M. Bressler offre de nombreux conseils pour aider les futurs étudiants à trouver leur voie dans le milieu universitaire. Préconisant une approche proactive et pratique, il invite les étudiants à faire preuve de diligence, à communiquer et à tisser des liens avec des professeurs et des professionnels de leur domaine. Il insiste sur le fait que les professeurs sont accessibles et prêts à aider les étudiants qui manifestent un intérêt sincère. « Si vous ne demandez rien, vous n’obtiendrez rien, alors osez demander Â», conseille-t-il, en encourageant les étudiants à prendre des risques, à rester humbles et à poursuivre leurs passions.

Pour les entrepreneurs en herbe, M. Bressler souligne l’abondance des possibilités et des programmes offerts au Canada.

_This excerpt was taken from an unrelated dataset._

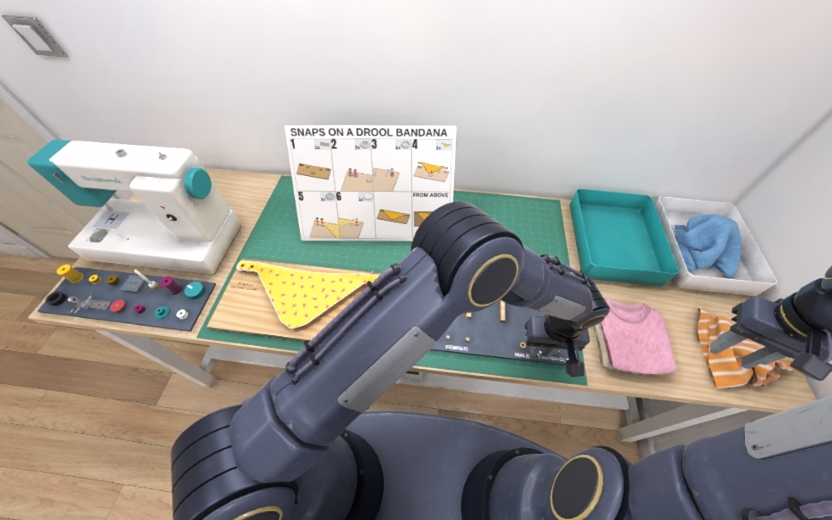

Il recommande vivement aux jeunes ingénieurs, scientifiques et professionnels de nouer des relations de manière proactive, soit directement avec des entreprises, soit par l’intermédiaire d’organismes de développement comme Bioenterprise, qui offre aux jeunes innovateurs une plateforme leur permettant d’accéder aux réseaux industriels et aux possibilités de financement qu’ils recherchent.

Le chemin vers la durabilité comporte encore de nombreux défis à relever et des lacunes à combler. Il s’agit d’un effort collectif qui requiert l’ingéniosité et la détermination que manifeste M. Bressler.

Des terres fertiles et accidentées du Nord de l’Alberta à son laboratoire, un centre de recherche et de technologie en pleine effervescence, ce chercheur s’est forgé une carrière impressionnante. Ses réalisations remarquables sont à l’image de sa mission, alimentée par une curiosité insatiable et un engagement inébranlable à créer des changements positifs. L’impact de son travail se fait sentir dans sa communauté de l’Alberta, dans tout le Canada et dans le monde entier. Pourtant, le parcours de M. Bressler, une mosaïque de 10 000 pièces, n’est pas encore achevé — l’image complète n’a pas encore été révélée.

Tout en continuant à tracer la voie vers une bioéconomie circulaire fructueuse, M. Bressler nous invite tous à imaginer de grandes choses, à résoudre des problèmes avec audace et à travailler en collaboration, avec passion et détermination, pour atteindre de grands objectifs. Ensemble, nous pouvons continuer à rechercher des solutions pour un avenir durable, en garantissant l’innovation et la résilience pour les générations à venir.